Elliot is Rory’s younger twin. He was given Christopher’s middle name. He’s mostly grateful it was the middle name.
He and Rory are super close. It was just the two of them ( and then Lane) The Twins That Read A Lot. Because they had each other they didn’t have much incentive to make friends outside of each other ( Elliot more than Rory) and extrapolating from the Pilot where Rory doesn’t seem like she has a lot of friends ( or any sans Lane) and is lowkey scoffed at for reading the assignment I’m gonna go with “other kids weren’t that keen on making friends with them either”
Rory’s the talkative one, he’s the quiet one. This is a bit of Rory also being protective of him/noticing when he looks overwhelmed and just...talking up a storm as is her wont and subtly getting attention away from Elliot. For a lot of the early season they’re not seen one without the other ( keeping in mind their arch is to learn it’s okay to have different dreams and even go different places )
Sorta shy and a bit more introverted than Rory. Once you become his friend however he pretty much would die for you and his face absolutely lights up when he sees you as opposed to his usual reserved nature and he talks to you albeit not as much as his twin ( unless hes super excited or talking about something he finds interesting then the resemblance kicks in lmao but thats the exception) its like a switch ( seen with Rory, Luke, and Lane in canon and Sophie/Paige in their xover)
Likes hanging out at Luke’s. They both sorta enjoy... being quiet around each other. Elliot thinks he has a really calming vibe …when Taylor’s not there.
Ms Kim doesn’t like him because he’s a boy so he’s not allowed at Lane’s like Rory is ( honestly the feeling’s mutual bc “I’m pretty sure locking you up for days and keeping you from school falls under child abuse also wtf” and lowkey the girls are like “lets just keep you not in the house” Lane might be closer to Rory but they still talk music together. She’s part of the reason his music taste actually started deviating from Lorelai’s and Rory’s.)
He doesn’t like unfair treatment of other people. It really gets to him. Examples are Ms. Kim to Lane and his grandparents and father to his mom. Later examples are Mitchum Huntzberger, and Marty. ( he’s pretty unimpressed with Marty and how his feelings for Rory make him act in general tbh but what he does with Lucy is just...it really bothers him he’s adamant that Rory should tell Lucy the truth.)
Highkey he has about zero patience for bad/toxic parents partly bc of his own feelings about Christopher and to an extent his grandparents that he keeps minimizing so they get projected on...everyone else with bad parents lol.
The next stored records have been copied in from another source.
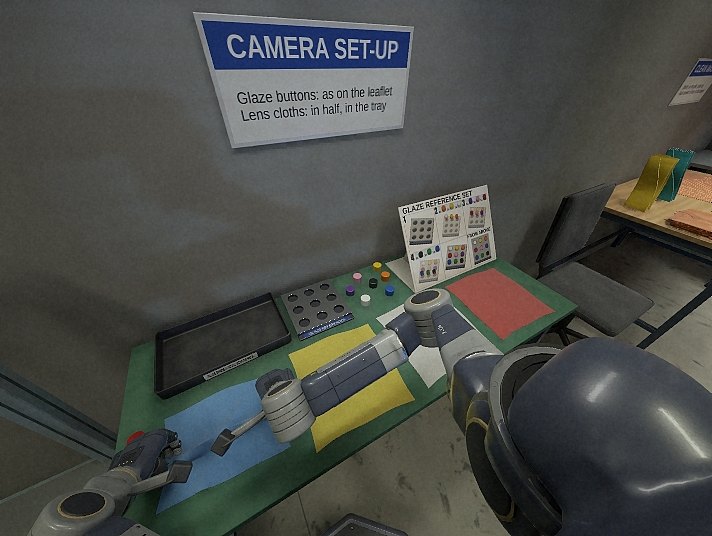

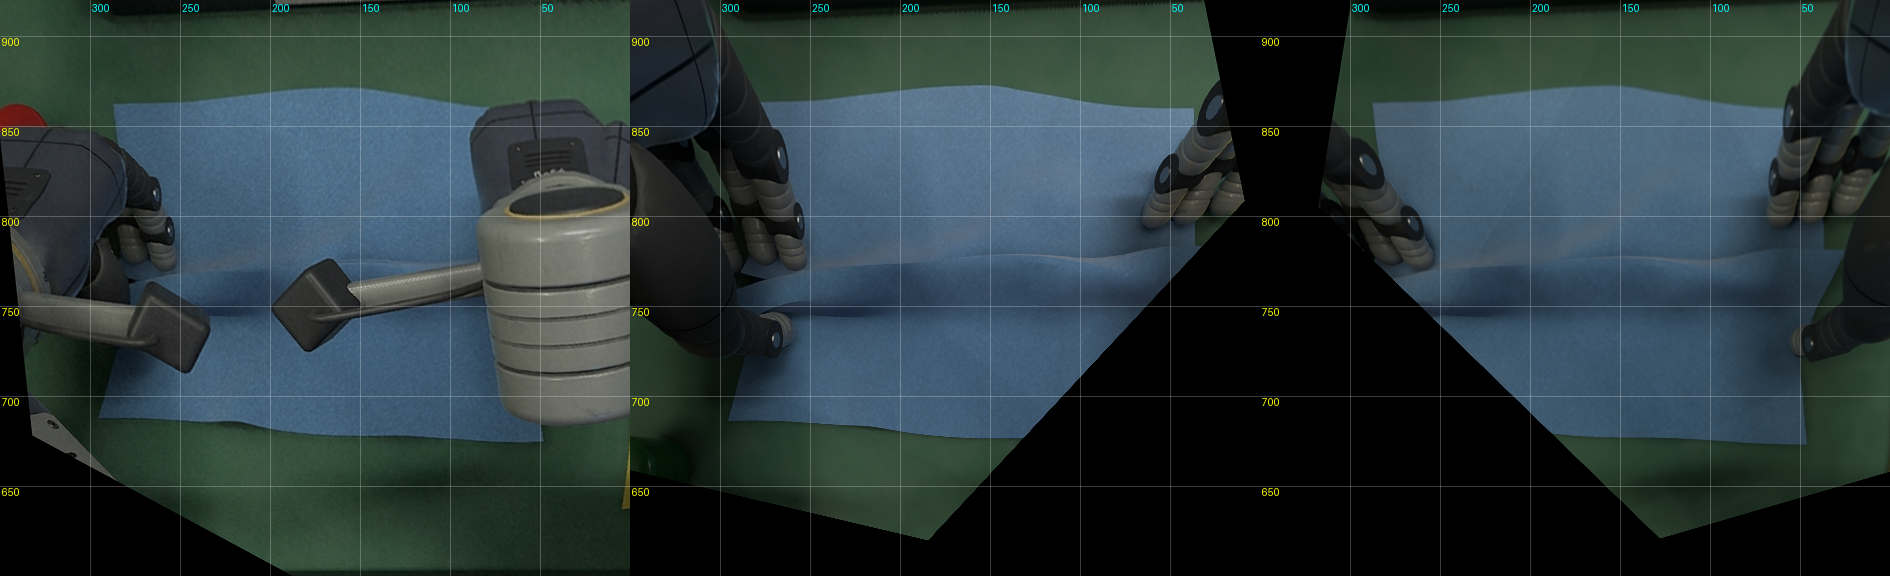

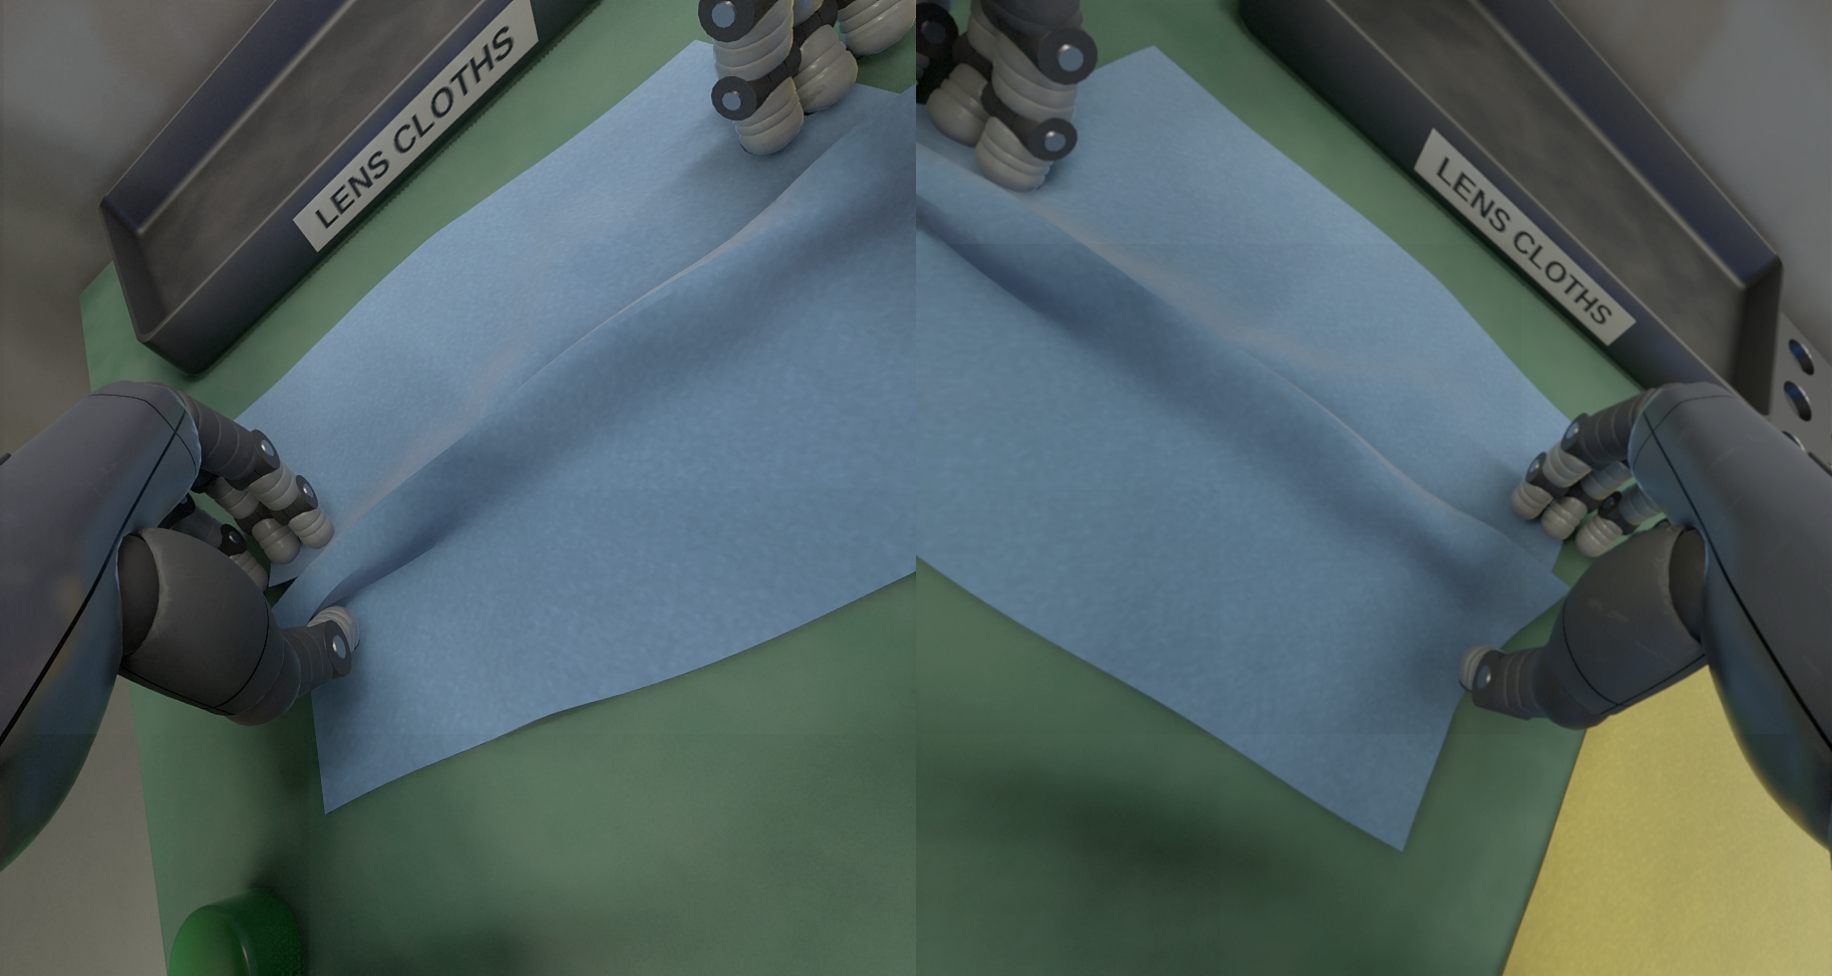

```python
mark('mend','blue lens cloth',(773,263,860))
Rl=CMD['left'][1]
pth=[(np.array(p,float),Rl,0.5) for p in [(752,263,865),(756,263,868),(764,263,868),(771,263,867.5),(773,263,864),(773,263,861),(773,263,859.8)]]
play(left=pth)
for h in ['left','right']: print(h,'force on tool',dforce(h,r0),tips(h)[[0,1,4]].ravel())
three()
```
Logan’s still a bit amazed that this shy soft spoken kid he met in his junior year went off like “He’s not your fucking property” when Mitchum went on his “You’re available when i say you’re available” tirade ( Elliot was ngl intimidated/scared of Mitchum who pretty much went “Who the hell are you??!” but Logan’s his friend and that wasn’t okay and he kept eye contact with the asshole until Logan diverted his attention back to him/the fight they were having and made sure he at least told Logan afterwards because “but he shouldn’t..” and “he shouldn’t have” and “No! No..it’s not Okay. “)
But also like constantly “it’s not a big deal” when it comes to his aforementioned feelings about Christopher and pretty much anything he might be angry about.
Lowkey spends a lot of time Rory goes through relationship drama between “????” and “wowww dodged a bullet” Rory throws pillows at him for the latter because “If I’m gonna rant at you El, you could at least give me sympathy.”
He does have some insecurities about his orientation born out of just..f.eeling othered due to isolation and also some stuff he’s heard his dad say.
He figures out he’s asexual before he figures out he’s aromantic and has to deal with a lot of “Are you sure?” and “is that..is that normal?” from some townsfolks before he figures out Luke can scare them off and he lowkey spends a lot of time at the dinner during this time. Luke smiles at him and gives him muffins tho he’ll deny deny deny if you mention it.
A bit more sensitive than Rory like on the pilot episode when he notices Lorelai is worried about Chilton/having to ask her parents for money he stops at the base of the stairs and asks “is...everything okay mom?” and is kinda just in tune with how the people he cares about are feeling/picks up on things like that.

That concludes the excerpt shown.